Question

A body of mass $1Kg$, initially at rest, explodes and breaks into three fragments of masses in the ratio $1:1:3$. The two pieces of equal mass fly off perpendicular to each other with a speed of $30m{s^{ - 1}}$ each. What is the velocity of the heavier fragment?

Answer 1

To solve this question, we should use the concept of conservation of linear momentum. We should always remember that the total or net momentum of a system is always conserved before and after any event.

Formulae used:
Law of conservation of momentum,
$momentu{m_{before}} = momentu{m_{after}}$
Here $momentu{m_{before}}$ is the momentum of the system before explosion and
$momentu{m_{after}}$ is the momentum of the system after an explosion.
$\vec p = m\vec v$
Here $\vec p$ is the momentum of the body, $m$ is the mass of the body and $\vec v$ is the velocity of the body.

Complete step by step answer:
In the question, it is given that the mass of the body was $1Kg$ and it exploded into three fragments.
Let the masses of individual fragments be ${m_1}$, ${m_2}$ and ${m_3}$. It is given in the question that the masses are in the ratio $1:1:3$. So the values of mass of each fragment is,
${m_1} = 1 \times \dfrac{1}{5} = 0.2Kg$,
${m_2} = 1 \times \dfrac{1}{5} = 0.2Kg$ and
${m_3} = 1 \times \dfrac{3}{5} = 0.6Kg$.
We know that the momentum of the system is always conserved. So,
$M\vec u = {m_1}{\vec v_1} + {m_2}{\vec v_2} + {m_3}{\vec v_3}$
Here $M$ is the mass of the particle before explosion,
$u$ is the velocity of the particle before explosion,
${m_1}$, ${m_2}$ and ${m_3}$ are the masses of the fragments after explosion and
${v_1}$, ${v_2}$ and ${v_3}$ are the velocities of the fragments after the explosion.
We know that the body is at rest before explosion as it’s already given in the question. So,
$u = 0$
$\Rightarrow 0 = {m_1}{\vec v_1} + {m_2}{\vec v_2} + {m_3}{\vec v_3}$
Substituting the values of ${m_1}$, ${m_2}$ and ${m_3}$ in the above equation, we get
$\Rightarrow 0 = 0.2{\vec v_1} + 0.2{\vec v_2} + 0.6{\vec v_3}$
$\Rightarrow {\vec v_1} + {\vec v_2} = - 3{\vec v_3}$
Let this be equation 1.
In the question, it is said that two of the particles with equal mass fly off perpendicular to each other with a speed of $30m{s^{ - 1}}$ each.

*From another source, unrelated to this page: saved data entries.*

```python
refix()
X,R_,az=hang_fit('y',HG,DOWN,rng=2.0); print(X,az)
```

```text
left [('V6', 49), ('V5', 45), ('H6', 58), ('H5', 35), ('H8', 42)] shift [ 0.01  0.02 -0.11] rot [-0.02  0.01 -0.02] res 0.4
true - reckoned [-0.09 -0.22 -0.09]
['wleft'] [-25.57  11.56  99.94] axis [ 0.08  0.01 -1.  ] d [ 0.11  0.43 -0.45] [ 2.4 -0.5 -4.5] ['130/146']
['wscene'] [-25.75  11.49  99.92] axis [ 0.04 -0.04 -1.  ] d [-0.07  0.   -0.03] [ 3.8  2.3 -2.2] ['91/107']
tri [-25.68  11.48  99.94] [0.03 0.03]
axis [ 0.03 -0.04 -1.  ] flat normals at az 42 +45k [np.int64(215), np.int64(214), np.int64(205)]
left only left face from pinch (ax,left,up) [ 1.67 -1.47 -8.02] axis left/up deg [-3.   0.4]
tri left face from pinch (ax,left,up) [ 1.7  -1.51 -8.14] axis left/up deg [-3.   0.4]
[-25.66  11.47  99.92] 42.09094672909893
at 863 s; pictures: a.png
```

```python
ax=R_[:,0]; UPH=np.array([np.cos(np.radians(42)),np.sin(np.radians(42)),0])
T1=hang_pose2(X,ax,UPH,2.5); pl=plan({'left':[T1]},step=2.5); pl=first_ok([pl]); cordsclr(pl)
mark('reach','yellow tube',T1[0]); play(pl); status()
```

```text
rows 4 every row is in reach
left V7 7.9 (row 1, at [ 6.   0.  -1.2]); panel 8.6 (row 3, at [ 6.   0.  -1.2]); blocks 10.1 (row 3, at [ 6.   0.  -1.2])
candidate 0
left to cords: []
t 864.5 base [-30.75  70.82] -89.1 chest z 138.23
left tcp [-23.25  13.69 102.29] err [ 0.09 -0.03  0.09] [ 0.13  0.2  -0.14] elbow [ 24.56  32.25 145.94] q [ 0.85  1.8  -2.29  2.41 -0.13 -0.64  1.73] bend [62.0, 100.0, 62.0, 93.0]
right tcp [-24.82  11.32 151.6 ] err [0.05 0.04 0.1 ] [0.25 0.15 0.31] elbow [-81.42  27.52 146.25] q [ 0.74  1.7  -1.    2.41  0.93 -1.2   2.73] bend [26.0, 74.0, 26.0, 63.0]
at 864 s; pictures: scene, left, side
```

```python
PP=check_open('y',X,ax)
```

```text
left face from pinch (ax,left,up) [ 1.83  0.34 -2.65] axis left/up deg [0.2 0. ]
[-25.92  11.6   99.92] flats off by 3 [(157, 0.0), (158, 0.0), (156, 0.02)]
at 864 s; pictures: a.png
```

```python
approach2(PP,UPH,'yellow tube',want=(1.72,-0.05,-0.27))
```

The resultant of the velocities ${v_1}$ and ${v_2}$ will be
$\Rightarrow {\vec V_r} = {\vec v_1} + {\vec v_2}$
$\Rightarrow {V_r} = \sqrt {v_1^2 + v_2^2 + {v_1}{v_2}\cos \theta } = \sqrt {{{30}^2} + {{30}^2} + \left( {30 \times 30 \times \cos 90^\circ } \right)} = 42.42m{s^{ - 1}}$
Here ${\vec V_r}$ is the resultant due to the velocities ${v_1}$ and ${v_2}$
$\theta$ is the angle between the velocities ${v_1}$ and ${v_2}$.
Equation 1 can be rewritten as,
$\Rightarrow {\vec V_r} = - 3{\vec v_3}$
$\Rightarrow {\vec v_3} = - \dfrac{1}{3}{\vec V_r}$
Let this be equation 2.
From equation 2, it is clearly evident that the velocity of the heavier particle will be one-third of the resultant velocity due to ${v_1}$ and ${v_2}$. The negative sign indicates the direction of ${v_3}$is in the opposite direction of the resultant velocity.
$\Rightarrow {v_3} = - \dfrac{1}{3}{V_r}$
$\Rightarrow {v_3} = \dfrac{1}{3} \times 42.42 = 14.14m{s^{ - 1}}$
Therefore the velocity of the heavier particle will be $14.14m{s^{ - 1}}$ in the opposite direction of the resultant of ${v_1}$ and ${v_2}$.

Note: While solving these types of questions we should be very careful about the direction given in the question as momentum is a vector quantity. Also while using the conservation of momentum equation we should consider all the particles given in the system before and after an explosion or collision.